Components and layers are supposed to make software programs easier to create and maintain. They are supposed to make programmers more productive and reduce errors. It’s all lies and propaganda! In fact, the vast majority of software architectures based on components (ranging from tiny objects to large components) and/or layers (UI, server, storage and more) lead to massive duplication and added value-destroying work. The fact that these insane methods continue to be taught in nearly all academic environments and required by nearly all mainstream software development groups is cornerstone evidence that Computer Science not only isn’t a science, it resembles a deranged religious cult.
Components and Layers
It has been natural for a long time to describe the different “chunks” of software that work together to deliver results for users in dimensional terms.

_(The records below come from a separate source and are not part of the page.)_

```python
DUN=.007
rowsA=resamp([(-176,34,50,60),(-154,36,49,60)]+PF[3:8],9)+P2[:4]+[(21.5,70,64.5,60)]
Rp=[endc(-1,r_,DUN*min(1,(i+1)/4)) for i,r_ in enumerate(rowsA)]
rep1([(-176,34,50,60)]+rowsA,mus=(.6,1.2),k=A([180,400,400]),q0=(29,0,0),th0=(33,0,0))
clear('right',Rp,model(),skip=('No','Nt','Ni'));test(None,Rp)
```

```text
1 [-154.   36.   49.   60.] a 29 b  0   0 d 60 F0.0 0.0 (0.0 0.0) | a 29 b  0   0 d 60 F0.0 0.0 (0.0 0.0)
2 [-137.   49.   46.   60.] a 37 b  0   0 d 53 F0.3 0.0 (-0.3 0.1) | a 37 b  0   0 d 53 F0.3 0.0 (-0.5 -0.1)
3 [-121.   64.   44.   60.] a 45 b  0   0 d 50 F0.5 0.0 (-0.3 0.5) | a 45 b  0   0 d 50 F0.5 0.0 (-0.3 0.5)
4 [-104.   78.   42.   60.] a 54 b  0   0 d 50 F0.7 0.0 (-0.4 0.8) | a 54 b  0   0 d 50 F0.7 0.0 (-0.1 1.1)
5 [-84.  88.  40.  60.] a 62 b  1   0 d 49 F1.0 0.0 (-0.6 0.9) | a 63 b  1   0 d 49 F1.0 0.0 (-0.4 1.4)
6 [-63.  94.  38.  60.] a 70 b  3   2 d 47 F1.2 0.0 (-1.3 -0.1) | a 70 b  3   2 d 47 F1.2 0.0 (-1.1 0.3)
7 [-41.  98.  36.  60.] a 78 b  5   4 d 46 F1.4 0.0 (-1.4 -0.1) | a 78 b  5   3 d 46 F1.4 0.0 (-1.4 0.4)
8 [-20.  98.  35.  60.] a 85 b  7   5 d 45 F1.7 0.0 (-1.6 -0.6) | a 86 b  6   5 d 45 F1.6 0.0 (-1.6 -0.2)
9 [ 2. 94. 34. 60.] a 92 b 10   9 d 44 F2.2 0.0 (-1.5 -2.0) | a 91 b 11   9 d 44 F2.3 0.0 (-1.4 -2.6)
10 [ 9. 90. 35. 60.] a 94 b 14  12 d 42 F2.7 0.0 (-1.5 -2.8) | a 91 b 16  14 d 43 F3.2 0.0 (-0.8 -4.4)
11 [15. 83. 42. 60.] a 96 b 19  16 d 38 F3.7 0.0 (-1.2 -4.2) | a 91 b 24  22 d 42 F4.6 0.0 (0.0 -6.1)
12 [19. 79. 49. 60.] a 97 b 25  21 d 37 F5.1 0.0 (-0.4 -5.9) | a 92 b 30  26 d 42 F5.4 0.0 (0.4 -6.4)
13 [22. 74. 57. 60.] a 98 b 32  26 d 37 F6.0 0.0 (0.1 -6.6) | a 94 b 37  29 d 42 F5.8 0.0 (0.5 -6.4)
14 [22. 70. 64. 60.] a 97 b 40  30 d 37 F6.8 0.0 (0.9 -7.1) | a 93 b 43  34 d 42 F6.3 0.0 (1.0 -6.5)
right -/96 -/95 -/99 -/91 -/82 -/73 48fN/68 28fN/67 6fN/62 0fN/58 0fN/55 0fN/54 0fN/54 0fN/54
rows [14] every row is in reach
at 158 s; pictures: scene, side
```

First there’s the vertical dimension, the layers. Software that is “closer” to end users (real people) is thought of as being on “top,” while the closer software is to long-term data storage and farther from end users is thought of as being on the “bottom” of a software system. In software that has a user interface, the different depths are thought of as “layers,” with the user interface the top layer, the server code the middle layer and the storage code the bottom layer. Sometimes a system like this is called a “three tier” system, evolved from a two tier “client/server” system.
Second there’s the horizontal dimension, the components. These are bodies of code that are organized by some principle to break the code up into pieces for various reasons. I've given a detailed description of components. A component may have multiple layers in it or it may operate as a single layer.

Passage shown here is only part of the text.